I hunker down for the descent across Saviour and the pathway under the rail viaduct. Then I'm out and hugging the curves of the cycle track through the Docklands. The city is deserted, thanks to Sunday curfew. It gives me the perfect run. I whirr by fenced excavations,
KEEP OUT
signs wired to the chain-link. I'm no bigger than an insect to those concrete sentinels blotting out the western sky, each empty shell in its neglected place a testament to the human will and the desire to create — and the power of misfortune to take away.

I ease onto the pedestrian bridge and across the Yarra, its ink of cold rising from below. Barely a light shows on the other side, that black-swathed tract of industrial land become a foreign shore.

I move through the gears and grind on. The first peak of adrenaline fades; the second kicks in.

I'm on Barrow Road. The next turn is Pleasance. To my left, lights follow the arc of the freeway one kilometre away, its massive concrete girders rising slowly to the Angels Gate Bridge. I veer and Ferguson's brick chimney is dead ahead, a lodestone drawing me in.

A final burst of speed and the factory looms large, windows glinting beneath the black serrated roofline. As I angle steeply into the driveway and bump across the boundary, the rear tyre explodes and the wheel slides from under me. One foot wrenches painfully out of a toe strap, and then I'm down and skidding with the bike. The boundary fence stops my momentum, but not before I've shredded clothing and lost skin.

No time to assess the damage, I lift the bike and lay it behind the gate stuck partway across the entrance. The front light releases easily from its handlebar clamp. I drop the helmet and begin to sprint.

Anwar's van is parked out the back beside a stack of rusty drums. I flash some light on the factory window, no need this time to climb through: the door next to it yawns ajar, the lock hanging off splintered wood. Anwar's handiwork — I hope.

I'm about to cross the threshold when a vehicle noses around the corner. Not an eco-lite. The protection duo step out with Marlene and join me.

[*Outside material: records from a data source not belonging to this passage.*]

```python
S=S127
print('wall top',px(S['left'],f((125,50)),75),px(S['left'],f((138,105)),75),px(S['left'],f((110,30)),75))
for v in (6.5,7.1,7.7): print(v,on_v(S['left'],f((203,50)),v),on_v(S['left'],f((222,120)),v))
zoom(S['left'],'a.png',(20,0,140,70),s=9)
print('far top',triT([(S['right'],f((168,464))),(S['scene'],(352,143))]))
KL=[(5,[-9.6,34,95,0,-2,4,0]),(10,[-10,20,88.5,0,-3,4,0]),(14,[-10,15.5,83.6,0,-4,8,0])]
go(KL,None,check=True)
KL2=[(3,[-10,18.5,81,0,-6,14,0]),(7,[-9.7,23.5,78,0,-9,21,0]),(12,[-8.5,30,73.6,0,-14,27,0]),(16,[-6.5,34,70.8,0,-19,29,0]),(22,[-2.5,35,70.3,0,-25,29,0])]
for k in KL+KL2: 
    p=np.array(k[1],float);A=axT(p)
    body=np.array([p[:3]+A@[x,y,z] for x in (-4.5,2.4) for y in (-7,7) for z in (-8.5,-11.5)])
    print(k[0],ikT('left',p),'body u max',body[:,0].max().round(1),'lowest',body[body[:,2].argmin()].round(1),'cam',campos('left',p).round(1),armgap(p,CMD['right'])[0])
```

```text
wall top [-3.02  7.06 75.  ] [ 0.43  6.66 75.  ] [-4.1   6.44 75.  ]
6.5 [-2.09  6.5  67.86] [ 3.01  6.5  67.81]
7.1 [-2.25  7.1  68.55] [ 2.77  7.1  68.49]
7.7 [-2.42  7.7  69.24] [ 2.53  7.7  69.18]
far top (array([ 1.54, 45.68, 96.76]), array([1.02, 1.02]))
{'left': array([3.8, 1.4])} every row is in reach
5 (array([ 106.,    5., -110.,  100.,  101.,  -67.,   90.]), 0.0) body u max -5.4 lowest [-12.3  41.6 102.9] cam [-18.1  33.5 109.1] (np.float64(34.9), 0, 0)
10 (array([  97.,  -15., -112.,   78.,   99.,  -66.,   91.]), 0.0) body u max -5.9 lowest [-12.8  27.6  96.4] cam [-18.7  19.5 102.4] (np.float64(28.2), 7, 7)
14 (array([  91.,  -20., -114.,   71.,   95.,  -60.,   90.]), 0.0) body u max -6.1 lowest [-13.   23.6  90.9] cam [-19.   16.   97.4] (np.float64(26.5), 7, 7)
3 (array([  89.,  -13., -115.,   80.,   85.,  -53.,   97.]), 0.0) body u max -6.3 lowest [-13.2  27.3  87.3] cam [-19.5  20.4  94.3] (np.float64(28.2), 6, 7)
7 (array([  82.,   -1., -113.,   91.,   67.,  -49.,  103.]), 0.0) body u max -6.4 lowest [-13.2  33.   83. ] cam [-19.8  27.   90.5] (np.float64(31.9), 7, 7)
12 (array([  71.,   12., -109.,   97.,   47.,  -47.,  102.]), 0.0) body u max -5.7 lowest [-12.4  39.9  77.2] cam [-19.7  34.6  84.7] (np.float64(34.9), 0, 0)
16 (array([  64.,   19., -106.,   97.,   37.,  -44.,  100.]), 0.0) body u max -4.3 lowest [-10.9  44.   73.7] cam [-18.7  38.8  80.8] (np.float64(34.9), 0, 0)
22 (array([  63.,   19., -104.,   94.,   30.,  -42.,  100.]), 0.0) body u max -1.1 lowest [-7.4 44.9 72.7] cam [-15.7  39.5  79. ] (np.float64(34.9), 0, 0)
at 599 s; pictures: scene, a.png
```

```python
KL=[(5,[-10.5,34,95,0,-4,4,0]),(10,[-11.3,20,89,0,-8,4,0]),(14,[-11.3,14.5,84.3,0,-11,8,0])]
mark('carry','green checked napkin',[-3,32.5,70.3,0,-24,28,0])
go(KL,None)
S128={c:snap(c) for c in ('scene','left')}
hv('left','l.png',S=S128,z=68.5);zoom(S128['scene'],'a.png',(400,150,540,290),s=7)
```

I make a quick check of the storeroom before stealing along the corridor, the others close behind. We enter the factory space and fan out, torches veiled, moonlight filtering through the roofline panes. I glance back to the square of glass that's the office window, then scan the mezzanine level with its row of squat emulsion tanks and feed lines dangling like entrails to the mixing bowls below.

No sign of movement. I take the key from Marlene's unresisting hand.

I'm halfway up the metal stairs when the door swings open and Anwar steps onto the landing wielding a crowbar.

My heart leaps into my throat. ‘Anwar, it's me.'

He lowers the weapon.

Gail appears, and relief floods through me. I launch myself clumsily up the remainder of the stairs.

Anwar reaches up to a lantern hanging from a sprinkler pipe and the gantry is revealed in an uncompromising light. Gail runs a hand across her jaw. I see the marks on her cheeks from where she's been gagged.

‘How excellent to see you, Salisbury,' she says. Then, ‘You're bleeding.'

‘Fell off my bike,' I say ruefully, and she raises an eyebrow.

I grin like a fool — until I remember who's about to arrive. ‘Doug and the others will be here any minute.'

Neither of them seems overly perturbed. ‘I've been making arrangements for that,' Anwar replies. Confused, I glance down to Marlene. Her chaperones have mysteriously disappeared.

A figure steps into the factory space, torch beam flashing. The beam fixes on her.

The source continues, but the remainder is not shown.